This Mother’s Day, I’m reminded that I could be the proud mother of an 8-year-old child right now, but I chose to have an abortion instead.
There’s no denying the fact that I was terrified of all of the "what ifs" pregnancy immediately presented me with. Unplanned pregnancies make up half of all pregnancies in the United States, and one in three of these are ended by safe and legal abortions.
Deciding to have an abortion was difficult enough.
Like every woman who chooses to end a pregnancy, I carefully decided what was right for me at that point in my life. I was barely surviving while working part-time at a department store and my live-in boyfriend was on disability aid because he had schizophrenia. Even if I had the capacity to be a wonderful mother, I didn’t know it at the time and had no desire to find out.
It wasn’t my decision to have an abortion that caused shame for me. It was the guilt and shame I felt for not wanting to be a mother—because everyone says you should want that. So, I tried with all of my might to repress the experience and pretend like it didn’t happen to me. I wasn’t that kind of woman—the woman who selfishly chooses herself over her unborn child.
But I was that kind of woman. And I’ve grown even further into that kind of woman over the last eight years. I knew having a baby would drastically change my life forever. But I didn’t know that not having a baby was going to do the same. You see, around the time I would have given birth, I finally decided to take responsibility for my life…and it started with getting healthier.
As an adult woman, my very first doctor visit was at a Planned Parenthood abortion clinic.
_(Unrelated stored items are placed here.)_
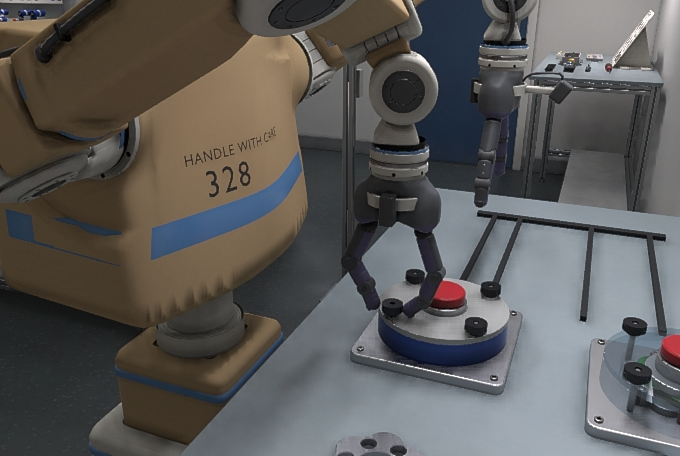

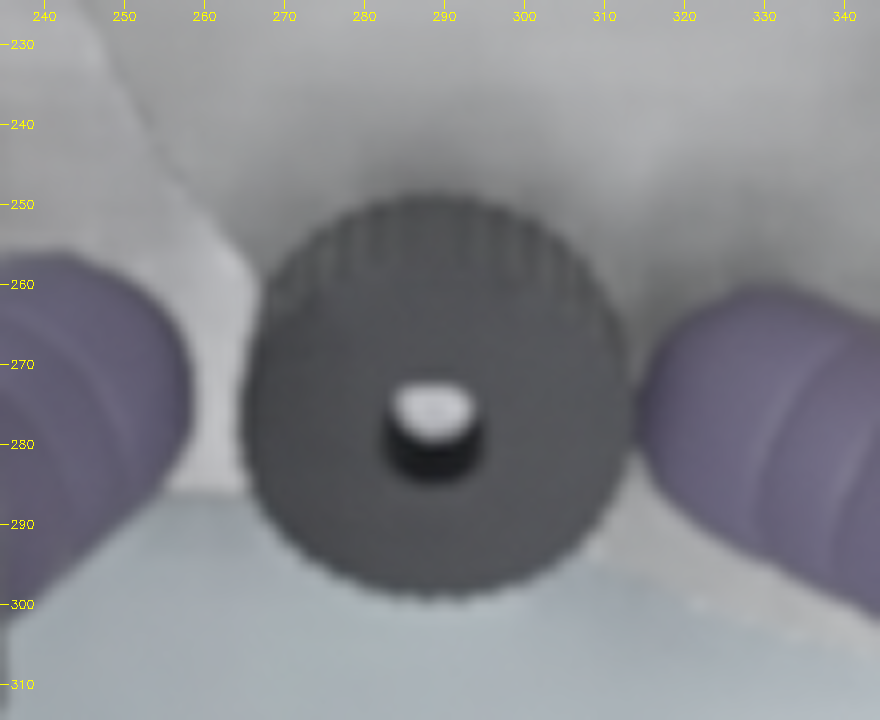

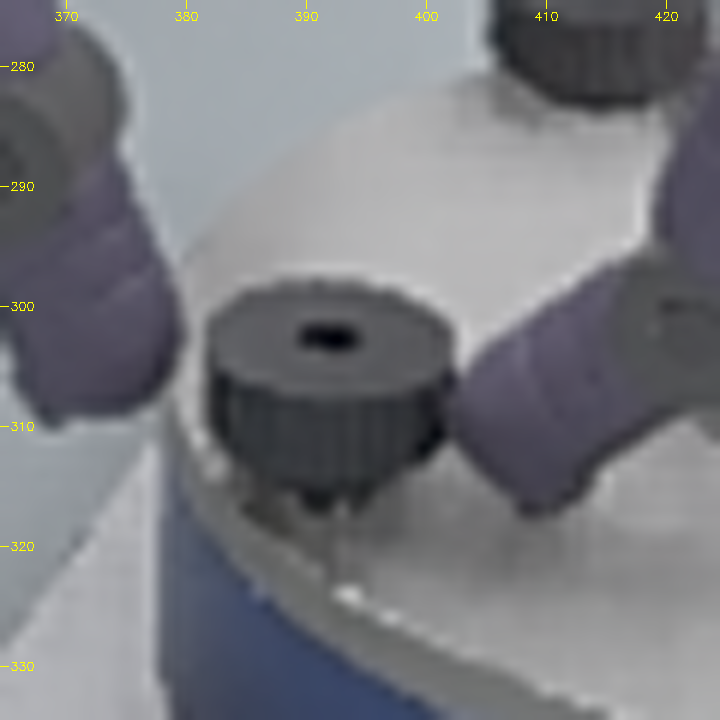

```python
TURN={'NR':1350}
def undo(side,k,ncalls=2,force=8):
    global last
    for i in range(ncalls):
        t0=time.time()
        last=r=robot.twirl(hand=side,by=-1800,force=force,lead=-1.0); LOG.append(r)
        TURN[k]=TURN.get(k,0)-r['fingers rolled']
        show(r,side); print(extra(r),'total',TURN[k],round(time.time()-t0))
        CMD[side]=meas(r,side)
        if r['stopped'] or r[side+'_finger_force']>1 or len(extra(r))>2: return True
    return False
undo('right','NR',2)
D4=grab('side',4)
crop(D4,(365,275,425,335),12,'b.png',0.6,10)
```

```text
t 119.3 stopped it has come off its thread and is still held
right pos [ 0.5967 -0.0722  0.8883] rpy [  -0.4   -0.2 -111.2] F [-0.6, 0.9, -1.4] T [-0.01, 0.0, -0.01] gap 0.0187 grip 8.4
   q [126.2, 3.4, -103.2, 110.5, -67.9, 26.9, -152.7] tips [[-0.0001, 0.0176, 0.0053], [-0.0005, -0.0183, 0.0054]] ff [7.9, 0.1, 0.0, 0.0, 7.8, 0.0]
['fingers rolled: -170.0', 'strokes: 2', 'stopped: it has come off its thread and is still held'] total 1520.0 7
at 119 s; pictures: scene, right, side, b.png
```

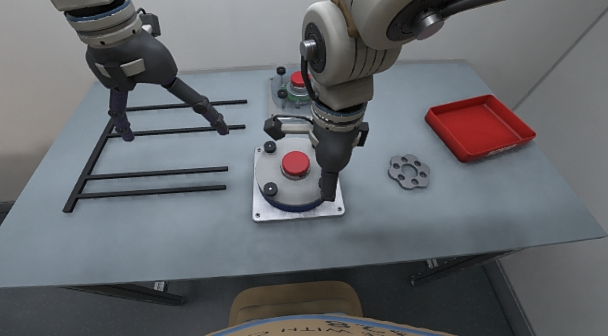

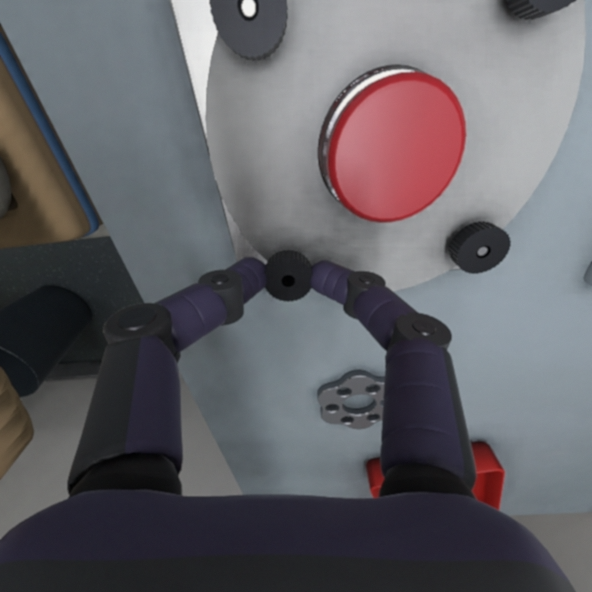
I grew up fat, and my weight escalated to 300 pounds by the time I had my abortion at 25 years old. Being judged by a doctor for my weight caused a lot of anxiety due to being the target of constant bullying and verbal abuse as a teenager and young adult. So, I avoided the doctor’s office—until I had no other choice.
Sitting in the waiting room at the clinic, I couldn’t tell you for sure what was the most difficult for me to face: the guilt of aborting an unwanted pregnancy, the physical pain that I knew would follow the procedure, or the embarrassment of filling out medical forms—not knowing anything about my health history.
Perhaps it was a combination of all three slaps in the face that shaped the rock-bottom moment I needed to take responsibility for my life, finally. Two weeks after Mother’s Day in 2009, I finally decided to face my shame and start the process of getting healthier. Since then, I’ve dedicated the last eight years of my life to a child that was never born.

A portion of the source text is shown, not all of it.